Productor local que ofrece hidromiel y miel en Espita, Pueblo Mágico de Yucatán.
Eustachio Pech, productor apícola de Espita, explicó durante la visita que trabaja con diferentes mieles según el perfil de cada bebida. La actividad abre además una ventana hacia otros productos derivados de la apicultura, desde velas hasta jabones y cremas, y ayuda a entender por qué las abejas forman parte de la economía y del conocimiento comunitario de la región.
¿Dónde dormir y comer en Espita?
Quedarse una noche cambia la experiencia. Casona Los Cedros, hotel boutique ubicado en Espita, integra habitaciones, piscina, terraza y jardines tropicales con una arquitectura contemporánea que respeta materiales locales. Su restaurante, Casona, está encabezado por el chef Jorge Ildefonso y trabaja con productos de temporada procedentes de productores locales y del propio huerto del hotel.

El restaurante Casona lleva a la mesa sabores de Yucatán con ingredientes regionales, productos de temporada y una mirada contemporánea.
La mesa ofrece otra lectura del oriente yucateco. El restaurante incorpora ingredientes de distintas zonas de la región: ahumados asociados con Temozón, quesos y lácteos de Sucilá, pesca de San Felipe y productos vinculados con Tizimín y Espita. La intención es que el menú dialogue con el territorio y con recetas compartidas por habitantes de la zona.
En el pueblo sobreviven preparaciones como Xupik, Kots’ob, pollo en adobo y mondongo a la Cornelia. El Xupik, también identificado como xpak’ ik, es un adobo de pollo en chile; mientras que el Kots’ob es un tamal de masa con pepita, ibes y otros ingredientes, envuelto en hoja de xmakulán. Son recetas que mantienen viva una parte de la cocina local.
¿Qué viene para el Pueblo Mágico?
El siguiente paso está en hacer más visible esa oferta. La Dirección de Turismo trabaja en el proyecto de un corredor gastronómico y en un espacio para artesanos, iniciativas que buscan integrar a cocineras, productores y creadores locales al recorrido del visitante.
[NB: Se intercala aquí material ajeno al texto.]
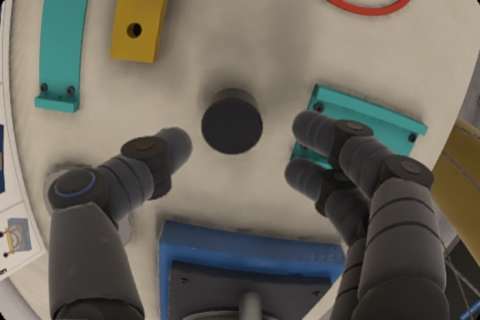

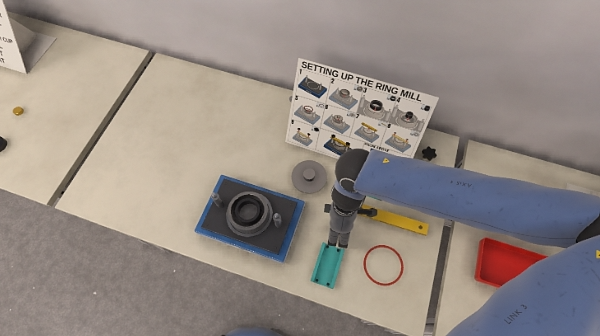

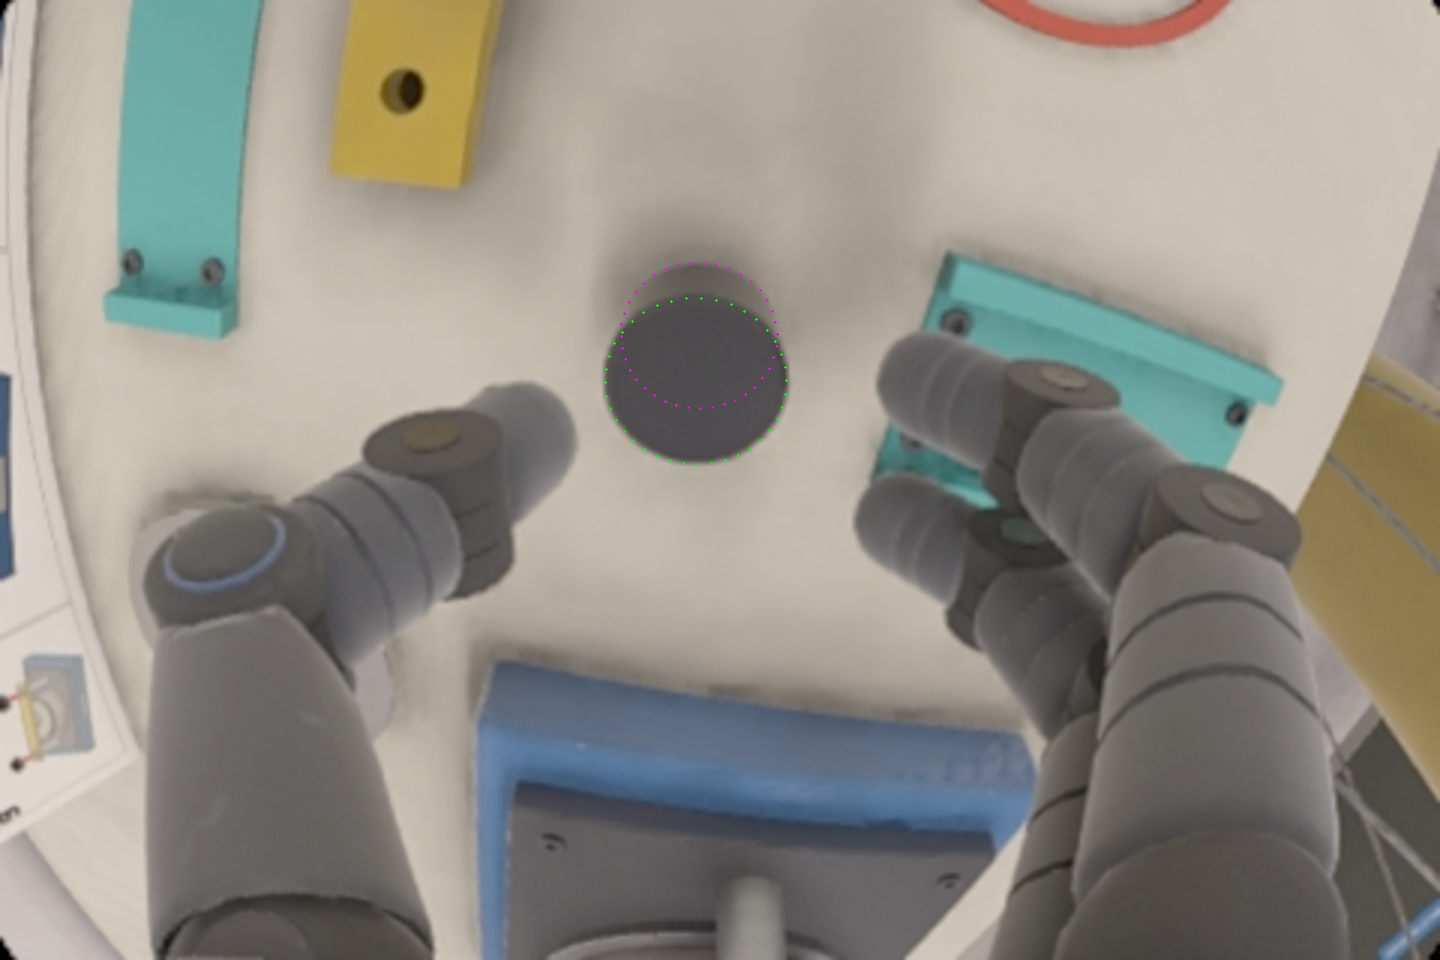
La entrevista no precisa todavía inversión, ubicación definitiva ni fecha de apertura, por lo que ambos proyectos continúan en desarrollo.

El letrero de Espita recibe a los viajeros en uno de los Pueblos Mágicos con mayor identidad del oriente yucateco.
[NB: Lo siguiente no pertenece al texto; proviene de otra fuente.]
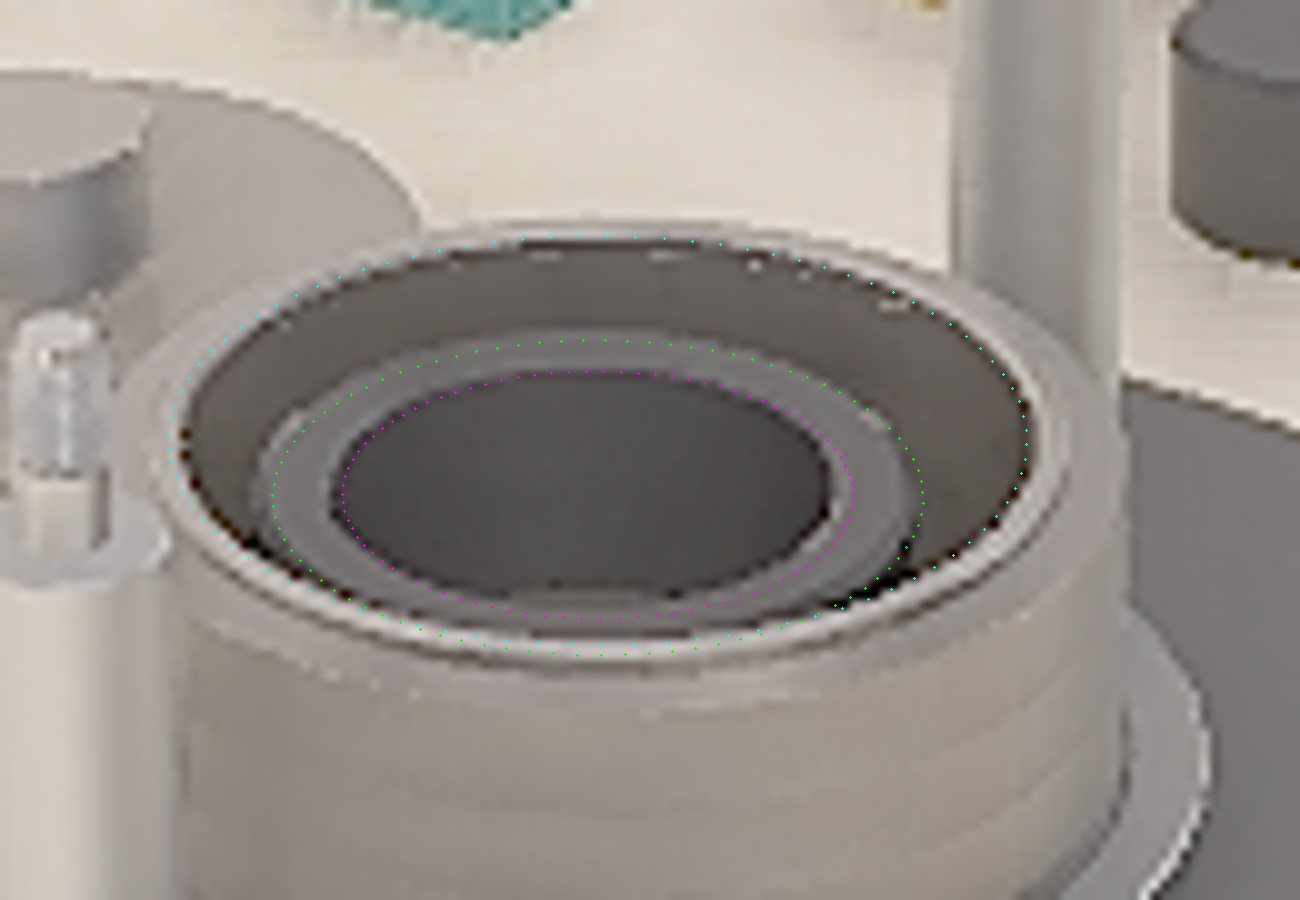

A la gastronomía y la apicultura se suman grutas, cenotes y recorridos de naturaleza. Moo Contreras menciona una experiencia donde un biólogo acompaña al visitante entre árboles nativos hasta una gruta con un cuerpo de agua habitado por peces ciegos adaptados a la oscuridad. Otra propuesta combina cenote, baño de barro, paseo a caballo y visita a una hacienda.
El centro histórico completa el recorrido con la Casa de la Cultura, el Palacio Municipal, el mercado y la iglesia alrededor del parque principal. Esa concentración de atractivos permite caminar el corazón de Espita antes de enlazarlo con experiencias fuera de la cabecera.
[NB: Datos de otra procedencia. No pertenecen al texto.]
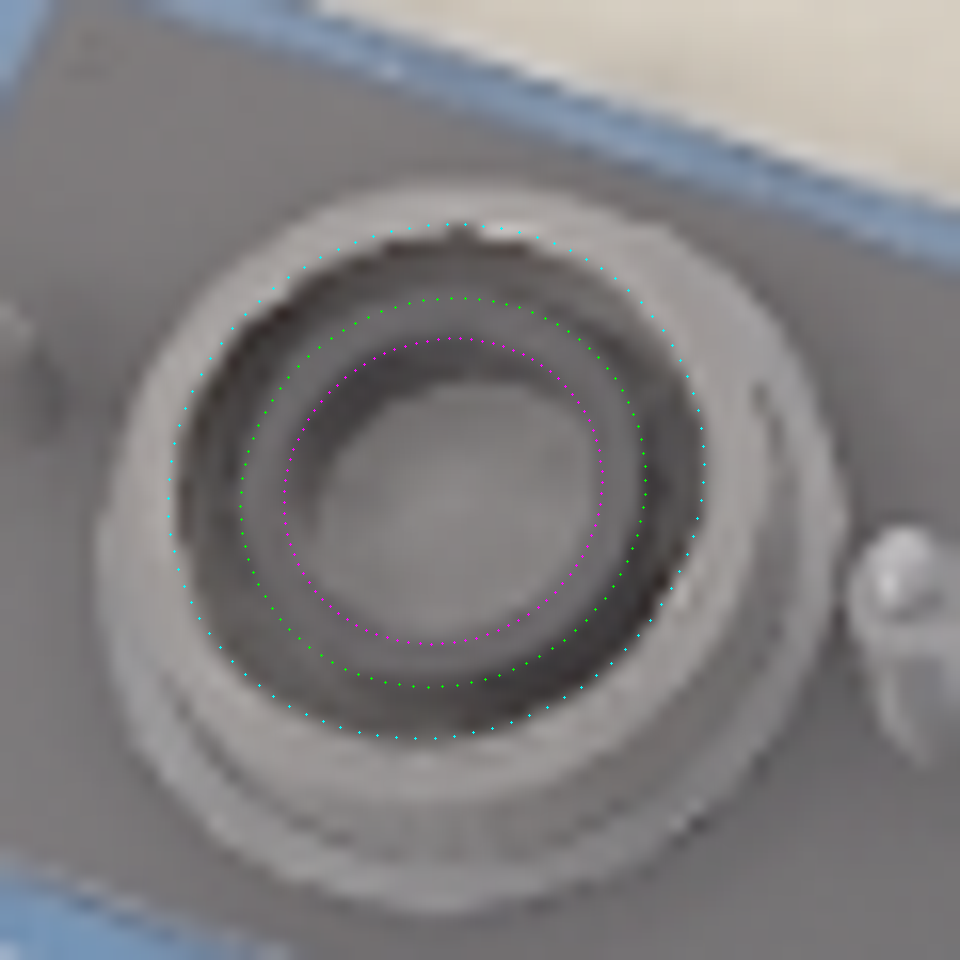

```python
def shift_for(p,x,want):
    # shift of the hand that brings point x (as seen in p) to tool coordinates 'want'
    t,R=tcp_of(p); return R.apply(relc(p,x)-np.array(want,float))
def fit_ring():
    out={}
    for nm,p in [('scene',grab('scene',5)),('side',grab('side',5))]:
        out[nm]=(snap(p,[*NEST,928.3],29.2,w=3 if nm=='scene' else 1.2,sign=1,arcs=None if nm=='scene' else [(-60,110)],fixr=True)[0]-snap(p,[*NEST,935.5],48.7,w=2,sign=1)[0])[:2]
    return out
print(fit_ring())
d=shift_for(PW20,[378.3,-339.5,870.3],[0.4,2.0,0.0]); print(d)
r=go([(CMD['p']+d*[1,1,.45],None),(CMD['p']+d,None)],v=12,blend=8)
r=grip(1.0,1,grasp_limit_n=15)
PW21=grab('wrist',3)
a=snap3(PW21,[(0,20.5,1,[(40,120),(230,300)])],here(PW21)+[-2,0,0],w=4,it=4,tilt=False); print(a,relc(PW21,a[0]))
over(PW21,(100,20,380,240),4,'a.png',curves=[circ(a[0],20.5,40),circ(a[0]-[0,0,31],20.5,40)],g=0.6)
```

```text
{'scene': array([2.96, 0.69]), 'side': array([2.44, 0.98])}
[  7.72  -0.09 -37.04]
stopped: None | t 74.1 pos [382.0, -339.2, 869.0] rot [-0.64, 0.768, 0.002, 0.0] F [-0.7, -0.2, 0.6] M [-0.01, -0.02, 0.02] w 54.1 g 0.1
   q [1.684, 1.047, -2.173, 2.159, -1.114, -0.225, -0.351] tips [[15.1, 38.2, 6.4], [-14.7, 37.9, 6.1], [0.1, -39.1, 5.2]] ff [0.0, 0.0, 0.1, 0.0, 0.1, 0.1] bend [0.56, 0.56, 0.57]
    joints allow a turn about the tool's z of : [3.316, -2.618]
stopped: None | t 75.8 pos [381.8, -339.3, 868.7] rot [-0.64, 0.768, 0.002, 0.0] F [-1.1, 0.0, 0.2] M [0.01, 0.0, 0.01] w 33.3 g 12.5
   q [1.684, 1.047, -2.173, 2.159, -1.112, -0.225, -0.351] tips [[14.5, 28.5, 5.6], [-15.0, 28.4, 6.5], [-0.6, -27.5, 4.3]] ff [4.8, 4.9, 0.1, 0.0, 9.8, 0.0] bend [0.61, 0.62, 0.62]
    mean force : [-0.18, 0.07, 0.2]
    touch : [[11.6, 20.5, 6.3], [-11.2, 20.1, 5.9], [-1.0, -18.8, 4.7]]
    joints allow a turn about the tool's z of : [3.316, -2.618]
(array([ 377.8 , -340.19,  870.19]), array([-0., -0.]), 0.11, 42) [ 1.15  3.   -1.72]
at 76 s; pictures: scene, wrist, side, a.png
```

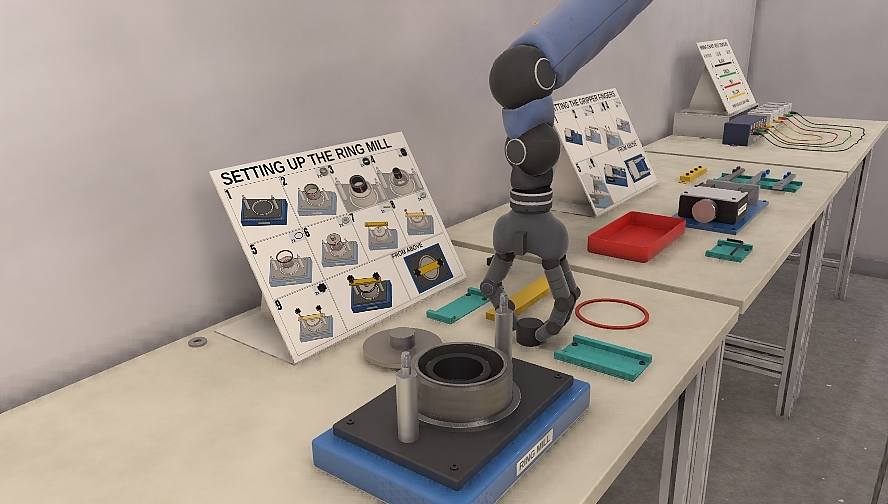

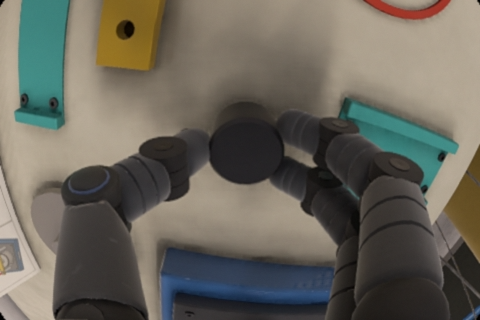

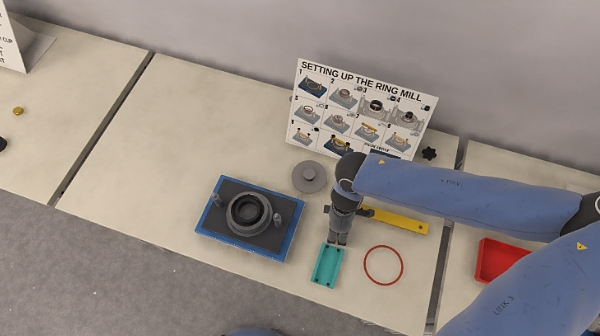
Espita tiene así una ventaja para quien busca viajar sin acumular paradas: las experiencias pueden hilarse. Dormir en una casona, desayunar con productos locales, visitar un apiario, catar hidromiel, recorrer el centro histórico y probar recetas tradicionales convierte al Pueblo Mágico en una estancia y no sólo en una fotografía de paso.
Cinco actividades en Espita
- Conocer la herbolaria tradicional: Visitar espacios dedicados a plantas medicinales y saberes mayas, donde se explican usos tradicionales de especies cultivadas en milpas y jardines locales.
- Tomar un temazcal y masaje: En Jardines de Xel, a unos minutos de Espita, se ofrecen experiencias de temazcal, masajes y alimentación elaborada con productos provenientes de la milpa.
- Participar en un taller de cocina de humo: Herencia de Melchor desarrolla talleres culinarios vinculados con técnicas tradicionales y trabaja junto con mayoras que preservan conocimientos de la cocina regional.
- Subir a la torre de la iglesia: Algunos recorridos guiados por el centro histórico permiten conocer la historia de sus edificios y subir hasta la torre para observar la campana y el entorno urbano.
- Descubrir una antigua casona con túneles: El recorrido arquitectónico puede concluir en una casona histórica que conserva diferentes espacios y túneles, una forma distinta de acercarse al pasado de Espita.